IDSD2026 Oral Communication Abstracts Session 2 (8 abstracts)
1Department of Internal Medicine and Pediatrics, University of Ghent, Belgium; 2Department of Pediatrics, Erasmus Medical Center Rotterdam Sophia Childrens Hospital, Netherlands; 3Department of Pediatrics Pediatric Endocrinology & Diabetology Service, Ghent University Hospital, Belgium; 4Department of Child and Adolescent Psychiatry, Erasmus Medical Center Rotterdam Sophia Childrens Hospital, Netherlands. Correspondence to: [email protected]
Background: Many patients with 46, XX congenital adrenal hyperplasia (CAH) were born with a masculinized genital appearance. Early feminizing surgery has been offered to promote acceptance of gender, optimize social participation and to enable penovaginal intercourse. These procedures have been criticized for being unethical and harmful.

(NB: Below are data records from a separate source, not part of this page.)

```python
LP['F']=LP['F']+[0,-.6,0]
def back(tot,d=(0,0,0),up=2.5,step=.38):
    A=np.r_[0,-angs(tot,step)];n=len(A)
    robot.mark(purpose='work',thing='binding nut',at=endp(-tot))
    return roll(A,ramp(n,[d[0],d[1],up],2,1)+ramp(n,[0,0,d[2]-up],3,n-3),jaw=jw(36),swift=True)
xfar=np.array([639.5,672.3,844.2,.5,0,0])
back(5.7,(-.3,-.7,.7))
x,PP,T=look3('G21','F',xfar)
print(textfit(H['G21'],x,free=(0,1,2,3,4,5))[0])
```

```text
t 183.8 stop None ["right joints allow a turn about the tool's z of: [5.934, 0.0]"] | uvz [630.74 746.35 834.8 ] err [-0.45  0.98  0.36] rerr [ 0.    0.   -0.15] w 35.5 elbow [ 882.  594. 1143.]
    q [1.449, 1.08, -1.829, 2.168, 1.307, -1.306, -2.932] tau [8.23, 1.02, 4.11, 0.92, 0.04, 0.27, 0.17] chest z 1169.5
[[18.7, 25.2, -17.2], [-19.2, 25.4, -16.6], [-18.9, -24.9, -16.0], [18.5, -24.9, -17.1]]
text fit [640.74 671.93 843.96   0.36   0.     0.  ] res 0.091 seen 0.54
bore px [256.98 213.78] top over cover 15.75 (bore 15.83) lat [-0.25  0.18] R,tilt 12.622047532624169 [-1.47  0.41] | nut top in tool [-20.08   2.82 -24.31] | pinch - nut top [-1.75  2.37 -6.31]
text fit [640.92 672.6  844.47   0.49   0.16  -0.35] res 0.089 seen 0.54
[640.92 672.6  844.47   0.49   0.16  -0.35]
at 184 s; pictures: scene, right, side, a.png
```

The Belgian and Dutch Ministries of Health explore possibilities to legally prohibit genital feminizing and masculinizing surgery in underaged children.
Aim: TO explore the perspectives of Belgian and Dutch women diagnosed with CAH, who underwent genital surgery in childhood, on the discussion described above.
Methods: Two focus groups - one in Belgium, one in The Netherlands - to discuss participants experiences and perspectives on the present debate. Participants were 18 years or above, had been diagnosed with 46,XX CAH and had undergone feminizing surgery in childhood. Discussions were audio-recorded, transcribed and uploaded in NVivo, software for computer-assisted non-numerical data analysis to conduct thematic analysis.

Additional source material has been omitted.